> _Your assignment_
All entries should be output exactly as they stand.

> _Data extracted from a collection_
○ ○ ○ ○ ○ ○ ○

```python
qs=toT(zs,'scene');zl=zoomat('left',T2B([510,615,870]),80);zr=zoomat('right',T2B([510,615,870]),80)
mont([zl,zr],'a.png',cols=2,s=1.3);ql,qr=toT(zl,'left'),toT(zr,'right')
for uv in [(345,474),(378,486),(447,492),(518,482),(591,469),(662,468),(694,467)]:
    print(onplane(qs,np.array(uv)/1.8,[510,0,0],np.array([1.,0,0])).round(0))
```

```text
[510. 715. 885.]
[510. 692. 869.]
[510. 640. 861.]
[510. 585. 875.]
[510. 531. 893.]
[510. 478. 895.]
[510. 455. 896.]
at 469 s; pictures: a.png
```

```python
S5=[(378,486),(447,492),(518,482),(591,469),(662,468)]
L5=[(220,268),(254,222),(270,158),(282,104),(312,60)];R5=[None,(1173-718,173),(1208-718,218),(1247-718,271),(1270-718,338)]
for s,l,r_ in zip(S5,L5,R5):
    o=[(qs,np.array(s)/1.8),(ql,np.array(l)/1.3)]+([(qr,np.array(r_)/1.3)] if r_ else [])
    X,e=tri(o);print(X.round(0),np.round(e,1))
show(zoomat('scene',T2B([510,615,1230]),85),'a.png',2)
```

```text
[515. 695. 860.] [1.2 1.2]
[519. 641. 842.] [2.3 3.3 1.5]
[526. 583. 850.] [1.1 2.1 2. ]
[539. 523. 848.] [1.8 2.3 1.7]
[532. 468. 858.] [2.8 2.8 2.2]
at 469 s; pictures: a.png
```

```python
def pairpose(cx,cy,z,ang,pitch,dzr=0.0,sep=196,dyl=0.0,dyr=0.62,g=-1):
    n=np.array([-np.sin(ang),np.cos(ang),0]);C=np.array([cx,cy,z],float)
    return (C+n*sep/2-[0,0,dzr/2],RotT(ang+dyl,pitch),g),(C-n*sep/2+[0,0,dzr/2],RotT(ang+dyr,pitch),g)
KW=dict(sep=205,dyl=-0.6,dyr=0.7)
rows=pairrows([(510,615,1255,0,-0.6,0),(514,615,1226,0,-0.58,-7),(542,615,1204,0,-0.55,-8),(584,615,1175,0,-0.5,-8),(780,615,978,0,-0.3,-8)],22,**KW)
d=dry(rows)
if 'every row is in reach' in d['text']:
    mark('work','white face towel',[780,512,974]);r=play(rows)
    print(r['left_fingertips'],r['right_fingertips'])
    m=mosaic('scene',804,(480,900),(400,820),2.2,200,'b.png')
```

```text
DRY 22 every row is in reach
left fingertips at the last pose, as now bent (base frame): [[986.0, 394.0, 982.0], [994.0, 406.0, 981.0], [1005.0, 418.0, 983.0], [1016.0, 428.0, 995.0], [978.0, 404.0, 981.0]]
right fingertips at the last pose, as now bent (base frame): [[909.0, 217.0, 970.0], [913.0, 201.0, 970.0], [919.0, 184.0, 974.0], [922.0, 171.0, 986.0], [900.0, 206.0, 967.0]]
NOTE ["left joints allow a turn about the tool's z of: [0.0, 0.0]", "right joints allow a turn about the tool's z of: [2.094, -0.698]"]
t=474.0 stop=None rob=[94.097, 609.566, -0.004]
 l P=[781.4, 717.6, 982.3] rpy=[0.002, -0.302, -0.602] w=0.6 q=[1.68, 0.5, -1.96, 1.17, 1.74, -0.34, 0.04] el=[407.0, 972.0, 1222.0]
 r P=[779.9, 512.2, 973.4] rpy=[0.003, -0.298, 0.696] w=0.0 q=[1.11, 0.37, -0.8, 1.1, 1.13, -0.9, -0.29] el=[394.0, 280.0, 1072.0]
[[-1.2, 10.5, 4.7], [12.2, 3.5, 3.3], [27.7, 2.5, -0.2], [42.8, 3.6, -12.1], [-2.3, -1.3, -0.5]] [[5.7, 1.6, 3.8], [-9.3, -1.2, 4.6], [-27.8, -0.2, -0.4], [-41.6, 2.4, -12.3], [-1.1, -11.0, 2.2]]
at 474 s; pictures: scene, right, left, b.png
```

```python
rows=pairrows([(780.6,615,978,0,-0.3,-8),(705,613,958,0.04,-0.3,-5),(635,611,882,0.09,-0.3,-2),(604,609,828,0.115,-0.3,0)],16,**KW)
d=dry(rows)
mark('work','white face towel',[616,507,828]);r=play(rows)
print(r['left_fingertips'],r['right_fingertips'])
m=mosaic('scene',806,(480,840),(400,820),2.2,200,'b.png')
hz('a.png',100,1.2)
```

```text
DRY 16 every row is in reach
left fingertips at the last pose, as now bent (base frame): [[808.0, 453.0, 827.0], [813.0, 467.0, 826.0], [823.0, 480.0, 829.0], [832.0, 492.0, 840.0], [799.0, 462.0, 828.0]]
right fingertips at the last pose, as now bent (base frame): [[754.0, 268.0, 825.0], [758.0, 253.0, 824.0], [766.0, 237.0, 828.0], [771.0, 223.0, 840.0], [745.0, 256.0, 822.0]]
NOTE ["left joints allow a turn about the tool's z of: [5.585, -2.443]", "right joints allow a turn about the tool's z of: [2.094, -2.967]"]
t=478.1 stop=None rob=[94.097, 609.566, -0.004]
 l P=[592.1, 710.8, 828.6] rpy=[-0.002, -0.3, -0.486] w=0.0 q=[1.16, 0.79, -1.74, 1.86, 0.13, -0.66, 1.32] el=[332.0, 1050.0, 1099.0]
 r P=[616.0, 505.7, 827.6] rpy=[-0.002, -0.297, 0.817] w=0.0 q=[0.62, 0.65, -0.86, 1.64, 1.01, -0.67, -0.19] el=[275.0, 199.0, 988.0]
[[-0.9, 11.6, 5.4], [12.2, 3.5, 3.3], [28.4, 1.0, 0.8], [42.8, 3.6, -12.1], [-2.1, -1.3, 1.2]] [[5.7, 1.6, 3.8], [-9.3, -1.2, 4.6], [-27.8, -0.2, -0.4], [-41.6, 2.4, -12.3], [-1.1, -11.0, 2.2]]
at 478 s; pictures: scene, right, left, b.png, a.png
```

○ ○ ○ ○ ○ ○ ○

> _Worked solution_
```python
qs=toT(zs,'scene');zl=zoomat('left',T2B([510,615,870]),80);zr=zoomat('right',T2B([510,615,870]),80)
mont([zl,zr],'a.png',cols=2,s=1.3);ql,qr=toT(zl,'left'),toT(zr,'right')
for uv in [(345,474),(378,486),(447,492),(518,482),(591,469),(662,468),(694,467)]:
    print(onplane(qs,np.array(uv)/1.8,[510,0,0],np.array([1.,0,0])).round(0))
```

```text
[510. 715. 885.]
[510. 692. 869.]
[510. 640. 861.]
[510. 585. 875.]
[510. 531. 893.]
[510. 478. 895.]
[510. 455. 896.]
at 469 s; pictures: a.png
```

```python
S5=[(378,486),(447,492),(518,482),(591,469),(662,468)]
L5=[(220,268),(254,222),(270,158),(282,104),(312,60)];R5=[None,(1173-718,173),(1208-718,218),(1247-718,271),(1270-718,338)]
for s,l,r_ in zip(S5,L5,R5):
    o=[(qs,np.array(s)/1.8),(ql,np.array(l)/1.3)]+([(qr,np.array(r_)/1.3)] if r_ else [])
    X,e=tri(o);print(X.round(0),np.round(e,1))
show(zoomat('scene',T2B([510,615,1230]),85),'a.png',2)
```

```text
[515. 695. 860.] [1.2 1.2]
[519. 641. 842.] [2.3 3.3 1.5]
[526. 583. 850.] [1.1 2.1 2. ]
[539. 523. 848.] [1.8 2.3 1.7]
[532. 468. 858.] [2.8 2.8 2.2]
at 469 s; pictures: a.png
```

```python
def pairpose(cx,cy,z,ang,pitch,dzr=0.0,sep=196,dyl=0.0,dyr=0.62,g=-1):
    n=np.array([-np.sin(ang),np.cos(ang),0]);C=np.array([cx,cy,z],float)
    return (C+n*sep/2-[0,0,dzr/2],RotT(ang+dyl,pitch),g),(C-n*sep/2+[0,0,dzr/2],RotT(ang+dyr,pitch),g)
KW=dict(sep=205,dyl=-0.6,dyr=0.7)
rows=pairrows([(510,615,1255,0,-0.6,0),(514,615,1226,0,-0.58,-7),(542,615,1204,0,-0.55,-8),(584,615,1175,0,-0.5,-8),(780,615,978,0,-0.3,-8)],22,**KW)
d=dry(rows)
if 'every row is in reach' in d['text']:
    mark('work','white face towel',[780,512,974]);r=play(rows)
    print(r['left_fingertips'],r['right_fingertips'])
    m=mosaic('scene',804,(480,900),(400,820),2.2,200,'b.png')
```

```text
DRY 22 every row is in reach
left fingertips at the last pose, as now bent (base frame): [[986.0, 394.0, 982.0], [994.0, 406.0, 981.0], [1005.0, 418.0, 983.0], [1016.0, 428.0, 995.0], [978.0, 404.0, 981.0]]
right fingertips at the last pose, as now bent (base frame): [[909.0, 217.0, 970.0], [913.0, 201.0, 970.0], [919.0, 184.0, 974.0], [922.0, 171.0, 986.0], [900.0, 206.0, 967.0]]
NOTE ["left joints allow a turn about the tool's z of: [0.0, 0.0]", "right joints allow a turn about the tool's z of: [2.094, -0.698]"]
t=474.0 stop=None rob=[94.097, 609.566, -0.004]
 l P=[781.4, 717.6, 982.3] rpy=[0.002, -0.302, -0.602] w=0.6 q=[1.68, 0.5, -1.96, 1.17, 1.74, -0.34, 0.04] el=[407.0, 972.0, 1222.0]
 r P=[779.9, 512.2, 973.4] rpy=[0.003, -0.298, 0.696] w=0.0 q=[1.11, 0.37, -0.8, 1.1, 1.13, -0.9, -0.29] el=[394.0, 280.0, 1072.0]
[[-1.2, 10.5, 4.7], [12.2, 3.5, 3.3], [27.7, 2.5, -0.2], [42.8, 3.6, -12.1], [-2.3, -1.3, -0.5]] [[5.7, 1.6, 3.8], [-9.3, -1.2, 4.6], [-27.8, -0.2, -0.4], [-41.6, 2.4, -12.3], [-1.1, -11.0, 2.2]]
at 474 s; pictures: scene, right, left, b.png
```

```python
rows=pairrows([(780.6,615,978,0,-0.3,-8),(705,613,958,0.04,-0.3,-5),(635,611,882,0.09,-0.3,-2),(604,609,828,0.115,-0.3,0)],16,**KW)
d=dry(rows)
mark('work','white face towel',[616,507,828]);r=play(rows)
print(r['left_fingertips'],r['right_fingertips'])
m=mosaic('scene',806,(480,840),(400,820),2.2,200,'b.png')
hz('a.png',100,1.2)
```

```text
DRY 16 every row is in reach
left fingertips at the last pose, as now bent (base frame): [[808.0, 453.0, 827.0], [813.0, 467.0, 826.0], [823.0, 480.0, 829.0], [832.0, 492.0, 840.0], [799.0, 462.0, 828.0]]
right fingertips at the last pose, as now bent (base frame): [[754.0, 268.0, 825.0], [758.0, 253.0, 824.0], [766.0, 237.0, 828.0], [771.0, 223.0, 840.0], [745.0, 256.0, 822.0]]
NOTE ["left joints allow a turn about the tool's z of: [5.585, -2.443]", "right joints allow a turn about the tool's z of: [2.094, -2.967]"]
t=478.1 stop=None rob=[94.097, 609.566, -0.004]
 l P=[592.1, 710.8, 828.6] rpy=[-0.002, -0.3, -0.486] w=0.0 q=[1.16, 0.79, -1.74, 1.86, 0.13, -0.66, 1.32] el=[332.0, 1050.0, 1099.0]
 r P=[616.0, 505.7, 827.6] rpy=[-0.002, -0.297, 0.817] w=0.0 q=[0.62, 0.65, -0.86, 1.64, 1.01, -0.67, -0.19] el=[275.0, 199.0, 988.0]
[[-0.9, 11.6, 5.4], [12.2, 3.5, 3.3], [28.4, 1.0, 0.8], [42.8, 3.6, -12.1], [-2.1, -1.3, 1.2]] [[5.7, 1.6, 3.8], [-9.3, -1.2, 4.6], [-27.8, -0.2, -0.4], [-41.6, 2.4, -12.3], [-1.1, -11.0, 2.2]]
at 478 s; pictures: scene, right, left, b.png, a.png
```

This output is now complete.